I thought that was ridiculous too. The fuck do I care if he talks to reporters or what color shoes he wears?

The way some of you talk you'd be okay with beating someone up at every sporting event who didn't stand or take their hat off or put their hand over their heart or sing with enough gusto during the national anthem.
 

norseamd

Lifer
Dec 13, 2013
13,990
180
106
I want you to grow a brain, but since that seems unlikely, I want the NFL to have the FREEDOM to discipline employees who hurt the corporate image. Is Colin's FREEDOM to be a douche somehow more important than the NFL's FREEDOM to demand that he not act like a douche while on the clock? You seem to adhere to the clueless notion that FREEDOM is the ability to act any way you want without repercussion.

An NFL player has the legal FREEDOM to not stand for the anthem, that's why Kaepernick is not in jail or facing legal charges. THAT is what FREEDOM means. It does not mean that he gets to do whatever the fuck he wants without consequences. Kaepernick exercised his FREEDOM to not stand up, I exercise my freedom to criticize him and the NFL will exercise their FREEDOM to hold employees to certain standards of behavior and to refrain from behavior which hurts the league. It's that fucking simple, sorry I couldn't break it down into monosyllabic words for you to understand it more easily. We all have FREEDOM and his does not trump ours.

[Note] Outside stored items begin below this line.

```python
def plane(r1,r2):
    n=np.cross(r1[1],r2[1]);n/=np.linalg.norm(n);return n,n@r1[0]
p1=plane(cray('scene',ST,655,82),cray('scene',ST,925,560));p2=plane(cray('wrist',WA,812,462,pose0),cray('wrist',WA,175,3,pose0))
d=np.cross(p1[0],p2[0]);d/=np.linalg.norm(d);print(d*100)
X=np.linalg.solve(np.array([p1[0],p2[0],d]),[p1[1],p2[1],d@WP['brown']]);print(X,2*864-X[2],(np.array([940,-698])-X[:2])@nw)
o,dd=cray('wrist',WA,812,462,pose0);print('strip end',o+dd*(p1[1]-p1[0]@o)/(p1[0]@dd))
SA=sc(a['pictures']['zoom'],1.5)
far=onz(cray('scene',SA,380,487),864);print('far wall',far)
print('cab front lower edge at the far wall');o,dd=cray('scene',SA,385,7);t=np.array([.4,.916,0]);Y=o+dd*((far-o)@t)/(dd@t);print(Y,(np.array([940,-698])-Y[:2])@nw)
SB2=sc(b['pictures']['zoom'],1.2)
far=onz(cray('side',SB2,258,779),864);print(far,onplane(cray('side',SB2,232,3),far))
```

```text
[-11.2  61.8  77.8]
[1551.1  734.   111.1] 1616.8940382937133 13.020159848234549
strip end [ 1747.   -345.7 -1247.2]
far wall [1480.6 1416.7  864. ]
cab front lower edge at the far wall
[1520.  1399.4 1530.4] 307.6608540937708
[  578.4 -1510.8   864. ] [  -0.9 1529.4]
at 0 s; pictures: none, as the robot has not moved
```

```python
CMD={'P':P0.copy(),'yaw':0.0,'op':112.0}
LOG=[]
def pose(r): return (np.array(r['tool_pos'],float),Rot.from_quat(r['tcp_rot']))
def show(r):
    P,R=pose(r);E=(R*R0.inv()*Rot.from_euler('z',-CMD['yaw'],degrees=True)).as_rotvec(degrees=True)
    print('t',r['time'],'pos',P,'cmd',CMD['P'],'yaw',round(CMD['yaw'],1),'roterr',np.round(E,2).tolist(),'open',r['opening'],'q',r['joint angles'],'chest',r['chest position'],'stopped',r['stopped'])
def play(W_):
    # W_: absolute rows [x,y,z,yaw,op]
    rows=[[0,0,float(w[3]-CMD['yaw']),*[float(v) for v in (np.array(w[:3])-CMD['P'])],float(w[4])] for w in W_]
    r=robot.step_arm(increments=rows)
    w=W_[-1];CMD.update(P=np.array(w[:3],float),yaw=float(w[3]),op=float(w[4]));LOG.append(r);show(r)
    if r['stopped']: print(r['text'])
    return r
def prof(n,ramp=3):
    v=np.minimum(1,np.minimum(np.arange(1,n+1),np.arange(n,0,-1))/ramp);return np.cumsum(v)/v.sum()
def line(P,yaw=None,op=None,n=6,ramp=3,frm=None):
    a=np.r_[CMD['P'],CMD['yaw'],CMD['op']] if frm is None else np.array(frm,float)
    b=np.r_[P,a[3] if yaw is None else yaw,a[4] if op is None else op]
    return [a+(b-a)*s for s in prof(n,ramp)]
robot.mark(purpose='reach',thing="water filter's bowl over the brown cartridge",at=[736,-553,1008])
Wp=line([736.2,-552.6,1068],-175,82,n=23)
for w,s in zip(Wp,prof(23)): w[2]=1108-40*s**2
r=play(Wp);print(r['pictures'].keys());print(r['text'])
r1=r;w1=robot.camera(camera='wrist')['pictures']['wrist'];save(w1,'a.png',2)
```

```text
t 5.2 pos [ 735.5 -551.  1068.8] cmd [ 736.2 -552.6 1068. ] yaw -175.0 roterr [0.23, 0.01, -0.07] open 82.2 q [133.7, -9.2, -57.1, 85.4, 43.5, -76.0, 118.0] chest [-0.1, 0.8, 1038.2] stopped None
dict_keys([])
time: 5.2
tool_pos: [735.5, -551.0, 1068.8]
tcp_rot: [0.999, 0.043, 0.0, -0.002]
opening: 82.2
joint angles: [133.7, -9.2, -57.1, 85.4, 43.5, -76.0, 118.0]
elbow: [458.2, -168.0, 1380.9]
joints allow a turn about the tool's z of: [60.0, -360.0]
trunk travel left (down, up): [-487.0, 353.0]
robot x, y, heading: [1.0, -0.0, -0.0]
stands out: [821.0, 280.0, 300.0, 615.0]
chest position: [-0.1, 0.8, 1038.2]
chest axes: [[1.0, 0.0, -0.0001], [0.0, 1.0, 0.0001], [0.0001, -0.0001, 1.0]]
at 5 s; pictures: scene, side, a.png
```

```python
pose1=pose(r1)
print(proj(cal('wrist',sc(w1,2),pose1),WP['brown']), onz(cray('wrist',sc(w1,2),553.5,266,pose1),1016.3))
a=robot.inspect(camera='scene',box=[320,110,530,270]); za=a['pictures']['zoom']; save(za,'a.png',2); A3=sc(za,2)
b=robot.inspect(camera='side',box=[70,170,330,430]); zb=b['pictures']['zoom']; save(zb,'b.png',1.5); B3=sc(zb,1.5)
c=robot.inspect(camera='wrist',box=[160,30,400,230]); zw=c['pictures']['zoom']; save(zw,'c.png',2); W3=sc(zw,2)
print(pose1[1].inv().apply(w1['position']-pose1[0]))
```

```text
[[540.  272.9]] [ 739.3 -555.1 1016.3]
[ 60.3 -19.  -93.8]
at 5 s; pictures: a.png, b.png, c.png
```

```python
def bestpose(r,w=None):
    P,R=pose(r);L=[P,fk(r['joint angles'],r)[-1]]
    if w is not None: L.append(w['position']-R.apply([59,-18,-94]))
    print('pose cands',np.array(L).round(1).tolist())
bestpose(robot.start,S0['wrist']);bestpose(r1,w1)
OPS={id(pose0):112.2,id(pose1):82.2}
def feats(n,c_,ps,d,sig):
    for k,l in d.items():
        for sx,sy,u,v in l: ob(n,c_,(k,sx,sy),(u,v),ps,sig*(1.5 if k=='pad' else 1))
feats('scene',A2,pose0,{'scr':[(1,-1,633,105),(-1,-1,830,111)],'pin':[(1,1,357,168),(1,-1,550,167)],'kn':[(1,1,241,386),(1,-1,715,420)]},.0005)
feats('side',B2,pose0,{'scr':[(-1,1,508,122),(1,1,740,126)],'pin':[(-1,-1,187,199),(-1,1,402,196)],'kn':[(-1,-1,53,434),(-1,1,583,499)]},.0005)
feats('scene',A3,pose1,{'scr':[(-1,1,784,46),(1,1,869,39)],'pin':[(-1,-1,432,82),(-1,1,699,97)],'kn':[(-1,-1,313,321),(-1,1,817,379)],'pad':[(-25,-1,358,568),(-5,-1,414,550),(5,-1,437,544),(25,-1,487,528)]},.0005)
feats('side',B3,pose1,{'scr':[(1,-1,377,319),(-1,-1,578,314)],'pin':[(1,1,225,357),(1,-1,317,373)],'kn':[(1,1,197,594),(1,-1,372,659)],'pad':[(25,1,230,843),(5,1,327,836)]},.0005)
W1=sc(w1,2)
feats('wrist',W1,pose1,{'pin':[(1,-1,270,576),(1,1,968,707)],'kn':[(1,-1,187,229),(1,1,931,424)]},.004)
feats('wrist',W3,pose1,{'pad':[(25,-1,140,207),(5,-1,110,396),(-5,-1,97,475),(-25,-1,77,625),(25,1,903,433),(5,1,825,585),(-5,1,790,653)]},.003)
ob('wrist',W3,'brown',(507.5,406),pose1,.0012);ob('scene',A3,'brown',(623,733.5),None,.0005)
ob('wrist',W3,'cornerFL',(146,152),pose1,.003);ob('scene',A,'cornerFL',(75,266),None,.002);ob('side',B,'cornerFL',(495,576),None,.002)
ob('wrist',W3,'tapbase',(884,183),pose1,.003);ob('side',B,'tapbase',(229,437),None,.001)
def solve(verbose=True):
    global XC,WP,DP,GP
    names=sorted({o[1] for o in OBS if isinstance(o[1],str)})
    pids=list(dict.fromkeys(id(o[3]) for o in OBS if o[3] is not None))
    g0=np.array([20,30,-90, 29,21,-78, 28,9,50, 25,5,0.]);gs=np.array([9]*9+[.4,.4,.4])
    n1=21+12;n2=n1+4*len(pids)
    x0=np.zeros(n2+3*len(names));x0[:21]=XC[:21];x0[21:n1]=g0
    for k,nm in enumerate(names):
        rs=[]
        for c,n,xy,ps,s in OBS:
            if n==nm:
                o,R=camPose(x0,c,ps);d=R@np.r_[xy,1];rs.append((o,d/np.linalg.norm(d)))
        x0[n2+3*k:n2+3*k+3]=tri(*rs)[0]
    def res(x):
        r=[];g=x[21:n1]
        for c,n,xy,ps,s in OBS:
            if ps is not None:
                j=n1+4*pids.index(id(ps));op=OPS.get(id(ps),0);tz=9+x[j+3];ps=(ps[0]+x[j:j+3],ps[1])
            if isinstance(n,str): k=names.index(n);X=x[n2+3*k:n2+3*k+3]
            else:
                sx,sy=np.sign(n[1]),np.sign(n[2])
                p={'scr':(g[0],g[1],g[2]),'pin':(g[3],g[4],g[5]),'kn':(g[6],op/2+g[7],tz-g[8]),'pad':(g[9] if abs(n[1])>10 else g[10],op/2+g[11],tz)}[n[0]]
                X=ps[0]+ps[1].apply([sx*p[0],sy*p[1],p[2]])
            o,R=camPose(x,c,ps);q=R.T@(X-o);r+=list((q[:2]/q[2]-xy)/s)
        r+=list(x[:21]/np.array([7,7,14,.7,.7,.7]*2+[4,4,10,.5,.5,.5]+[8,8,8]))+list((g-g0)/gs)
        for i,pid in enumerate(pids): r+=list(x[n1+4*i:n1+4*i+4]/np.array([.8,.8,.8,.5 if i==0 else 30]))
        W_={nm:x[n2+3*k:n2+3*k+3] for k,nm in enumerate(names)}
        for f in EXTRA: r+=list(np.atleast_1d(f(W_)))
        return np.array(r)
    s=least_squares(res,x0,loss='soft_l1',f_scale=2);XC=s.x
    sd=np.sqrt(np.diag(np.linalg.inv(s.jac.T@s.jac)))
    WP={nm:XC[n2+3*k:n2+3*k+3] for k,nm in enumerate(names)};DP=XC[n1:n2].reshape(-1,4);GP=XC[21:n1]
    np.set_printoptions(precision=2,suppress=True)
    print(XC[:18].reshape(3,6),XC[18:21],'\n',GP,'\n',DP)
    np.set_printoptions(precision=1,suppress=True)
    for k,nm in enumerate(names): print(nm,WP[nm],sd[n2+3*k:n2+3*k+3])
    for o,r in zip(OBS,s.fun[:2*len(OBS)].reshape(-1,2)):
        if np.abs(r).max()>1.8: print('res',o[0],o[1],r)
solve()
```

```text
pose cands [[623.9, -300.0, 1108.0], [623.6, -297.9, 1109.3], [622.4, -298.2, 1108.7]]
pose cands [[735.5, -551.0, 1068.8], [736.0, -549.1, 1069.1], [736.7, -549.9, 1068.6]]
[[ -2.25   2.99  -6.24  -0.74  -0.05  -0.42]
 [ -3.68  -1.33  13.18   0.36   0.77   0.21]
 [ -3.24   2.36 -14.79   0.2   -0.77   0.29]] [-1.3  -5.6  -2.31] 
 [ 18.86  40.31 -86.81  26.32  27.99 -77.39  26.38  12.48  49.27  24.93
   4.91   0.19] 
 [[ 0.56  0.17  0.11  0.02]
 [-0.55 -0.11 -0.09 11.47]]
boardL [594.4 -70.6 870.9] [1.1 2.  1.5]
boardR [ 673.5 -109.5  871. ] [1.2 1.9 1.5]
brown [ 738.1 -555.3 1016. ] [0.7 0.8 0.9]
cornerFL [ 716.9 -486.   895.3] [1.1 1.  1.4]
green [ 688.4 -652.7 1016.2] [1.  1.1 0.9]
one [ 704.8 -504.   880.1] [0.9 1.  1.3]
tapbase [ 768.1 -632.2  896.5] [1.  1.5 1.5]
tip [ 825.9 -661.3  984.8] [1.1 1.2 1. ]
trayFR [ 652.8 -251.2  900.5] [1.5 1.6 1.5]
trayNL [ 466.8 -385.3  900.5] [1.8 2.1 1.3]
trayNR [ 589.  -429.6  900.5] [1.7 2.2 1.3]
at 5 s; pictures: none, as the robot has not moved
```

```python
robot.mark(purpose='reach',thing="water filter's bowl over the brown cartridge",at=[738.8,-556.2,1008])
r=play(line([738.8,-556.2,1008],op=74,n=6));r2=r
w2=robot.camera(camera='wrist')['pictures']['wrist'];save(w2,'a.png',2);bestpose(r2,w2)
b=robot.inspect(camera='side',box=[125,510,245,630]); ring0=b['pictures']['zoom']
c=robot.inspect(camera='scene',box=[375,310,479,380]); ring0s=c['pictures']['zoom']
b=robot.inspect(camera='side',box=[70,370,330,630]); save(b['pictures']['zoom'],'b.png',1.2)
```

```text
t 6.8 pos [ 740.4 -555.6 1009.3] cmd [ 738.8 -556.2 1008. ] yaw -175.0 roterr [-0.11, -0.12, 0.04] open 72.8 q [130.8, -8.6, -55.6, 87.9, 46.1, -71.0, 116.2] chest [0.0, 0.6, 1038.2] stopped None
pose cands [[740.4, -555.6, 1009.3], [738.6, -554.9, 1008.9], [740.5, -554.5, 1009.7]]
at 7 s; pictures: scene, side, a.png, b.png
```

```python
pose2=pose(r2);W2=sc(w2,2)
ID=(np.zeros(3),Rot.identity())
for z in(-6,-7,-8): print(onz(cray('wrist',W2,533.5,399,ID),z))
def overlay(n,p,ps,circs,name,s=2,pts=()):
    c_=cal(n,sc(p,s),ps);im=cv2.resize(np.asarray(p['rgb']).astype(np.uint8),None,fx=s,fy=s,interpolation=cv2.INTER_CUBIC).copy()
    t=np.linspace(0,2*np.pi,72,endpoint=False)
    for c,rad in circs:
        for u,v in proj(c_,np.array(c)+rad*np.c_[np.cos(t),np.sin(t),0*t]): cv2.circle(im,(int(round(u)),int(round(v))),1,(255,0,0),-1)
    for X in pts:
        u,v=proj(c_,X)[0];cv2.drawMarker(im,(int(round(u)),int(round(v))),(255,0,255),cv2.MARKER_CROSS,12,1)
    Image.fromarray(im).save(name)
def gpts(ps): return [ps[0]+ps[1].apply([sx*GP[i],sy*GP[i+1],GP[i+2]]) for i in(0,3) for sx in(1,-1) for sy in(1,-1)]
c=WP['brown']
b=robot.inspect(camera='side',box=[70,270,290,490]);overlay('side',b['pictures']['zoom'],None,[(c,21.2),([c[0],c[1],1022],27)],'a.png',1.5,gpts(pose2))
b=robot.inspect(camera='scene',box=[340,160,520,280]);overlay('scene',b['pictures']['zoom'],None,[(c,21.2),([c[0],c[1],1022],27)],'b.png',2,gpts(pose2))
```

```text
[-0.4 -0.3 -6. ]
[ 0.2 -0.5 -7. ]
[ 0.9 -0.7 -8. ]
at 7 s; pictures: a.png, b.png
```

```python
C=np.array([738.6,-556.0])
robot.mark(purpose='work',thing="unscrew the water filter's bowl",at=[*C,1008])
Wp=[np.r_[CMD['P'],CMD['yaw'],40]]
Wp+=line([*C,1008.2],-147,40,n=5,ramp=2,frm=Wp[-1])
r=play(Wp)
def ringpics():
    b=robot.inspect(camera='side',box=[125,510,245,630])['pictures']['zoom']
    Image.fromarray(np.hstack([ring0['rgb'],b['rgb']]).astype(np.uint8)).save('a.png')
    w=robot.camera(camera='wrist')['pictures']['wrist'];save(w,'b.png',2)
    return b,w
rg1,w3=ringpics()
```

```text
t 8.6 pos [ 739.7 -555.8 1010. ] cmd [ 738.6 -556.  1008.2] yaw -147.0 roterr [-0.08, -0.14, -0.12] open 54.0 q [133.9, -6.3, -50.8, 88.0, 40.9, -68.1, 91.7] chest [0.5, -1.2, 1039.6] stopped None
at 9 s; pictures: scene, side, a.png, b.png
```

Except the NFL has and/or continues to operate as some sort of quasi-nonprofit/corporate entity, and thus it really isnt any type of private organization.
 

dainthomas

Lifer
Dec 7, 2004
14,615
3,467
136
I thought that was ridiculous too. The fuck do I care if he talks to reporters or what color shoes he wears?

The way some of you talk you'd be okay with beating someone up at every sporting event who didn't stand or take their hat off or put their hand over their heart or sing with enough gusto during the national anthem.

I don't care what the backup clipboard holder for a doormat team does (or some random guy in the stands). I personally think he could have come up with a way to make his point without alienating the people he's trying to communicate with, but I'm sure he thought it through.